The nursery closed its doors forever on Tuesday. Remaining workers made a series of trips to the local dump to get rid of the scraps from four decades of business activity.
Cyclamen reds, whites, and pinks in many shades lay interspersed throughout the interior of the nursery's main greenhouse as Meyers and crew cleared the land - for one final push.
"It's like I told my wife and my mother. Tomorrow's the last day," Meyers said on Monday. "It's almost like it's crazy. The reality still hasn't set in."
After so many long hours at the nursery, Meyers said "it's going to be a little bit strange" to get used to sleeping in.
In 1960 Meyers and his parents built the first 20-by-20 foot structure and single greenhouse with the aid of shovels and hand-mixed cement. They didn't know then that the work would lead to decades of expansion and a livelihood.
But, looking back, he and his family are proud to have built the four-and-a-quarter acre farm from the ground up. Like so many other family farms in America, D&M has seen better days.

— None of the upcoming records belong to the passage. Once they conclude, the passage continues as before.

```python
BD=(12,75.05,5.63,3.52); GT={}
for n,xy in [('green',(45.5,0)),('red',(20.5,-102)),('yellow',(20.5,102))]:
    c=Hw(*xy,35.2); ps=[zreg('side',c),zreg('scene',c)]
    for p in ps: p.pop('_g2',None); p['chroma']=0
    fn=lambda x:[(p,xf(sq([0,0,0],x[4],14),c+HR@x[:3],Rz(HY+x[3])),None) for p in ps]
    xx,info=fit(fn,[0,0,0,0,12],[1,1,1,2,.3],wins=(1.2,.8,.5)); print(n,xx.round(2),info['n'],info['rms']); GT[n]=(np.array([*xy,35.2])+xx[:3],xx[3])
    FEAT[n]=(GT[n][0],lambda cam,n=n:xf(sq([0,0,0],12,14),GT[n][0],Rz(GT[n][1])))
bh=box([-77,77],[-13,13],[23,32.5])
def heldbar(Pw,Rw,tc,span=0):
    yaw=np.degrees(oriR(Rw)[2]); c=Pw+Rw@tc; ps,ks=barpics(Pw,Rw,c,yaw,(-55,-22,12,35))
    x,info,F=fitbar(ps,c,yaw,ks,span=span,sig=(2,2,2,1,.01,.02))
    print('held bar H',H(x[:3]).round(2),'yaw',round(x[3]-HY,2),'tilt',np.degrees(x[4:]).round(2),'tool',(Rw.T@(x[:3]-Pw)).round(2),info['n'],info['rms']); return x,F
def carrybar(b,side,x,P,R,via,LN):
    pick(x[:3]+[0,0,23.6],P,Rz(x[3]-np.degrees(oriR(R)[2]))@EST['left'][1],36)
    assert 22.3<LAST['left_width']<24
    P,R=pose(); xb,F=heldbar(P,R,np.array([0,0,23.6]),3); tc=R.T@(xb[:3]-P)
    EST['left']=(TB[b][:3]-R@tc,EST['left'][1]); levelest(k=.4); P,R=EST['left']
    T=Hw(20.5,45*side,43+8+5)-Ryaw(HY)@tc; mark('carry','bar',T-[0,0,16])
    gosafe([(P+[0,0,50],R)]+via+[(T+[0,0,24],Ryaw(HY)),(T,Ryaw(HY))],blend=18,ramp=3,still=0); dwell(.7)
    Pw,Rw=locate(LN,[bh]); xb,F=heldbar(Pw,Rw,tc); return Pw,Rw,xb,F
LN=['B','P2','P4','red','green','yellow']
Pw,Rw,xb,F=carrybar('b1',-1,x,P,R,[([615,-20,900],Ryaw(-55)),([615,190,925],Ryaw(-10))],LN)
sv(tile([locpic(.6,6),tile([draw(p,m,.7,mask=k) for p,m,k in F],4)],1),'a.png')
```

"Small business is the backbone of America and I'm just wondering now what their definition of small business is," Meyers said.
Large stores such as Orchard Supply Hardware, Wal-Mart and Home Depot have really put a squeeze on small potted plant and flower suppliers like D & M Nursery, Meyers said.
"It's like we're too small," he said.
"What they want now is the more they can get you tied into their stores, the more control they can have over you," he said. "They're in the driver's seat."
Large corporate farms and nurseries are the only suppliers that can fill the vast retail shelves available at big-box retailers which have sprouted up across the nation's once-fertile landscape, Meyers said.
"It's just all the time - squeeze, squeeze, squeeze," he said. "Only the big, big, big guy can supply them."
Beyond the growth of superstores, other factors played a role in the demise of D & M Nursery.
"The biggest one that seemed to climb in and really knock it was after 9/11," Meyers said.
Last spring was the worst sales season ever for the nursery . Once Meyers realized that even the "staples" weren't selling, he says he could see the end in sight.
Standing among the remaining cyclamens, Meyers said the nursery peaked at 100,000 potted cyclamens a year. Last year it cut that number by 25,000 and this year he presided over an even deeper cut.
D & M Nursery supplied to about 12 to 15 sellers at its peak, Meyers said, adding that it takes a long time to build relationships with such customers.
Meyers, however, remains proud of his plants. As he spoke, he held up a salmon-colored cyclamen in full bloom.
"You're not going to see anything close to this at a Wal-Mart or Home Depot," he said.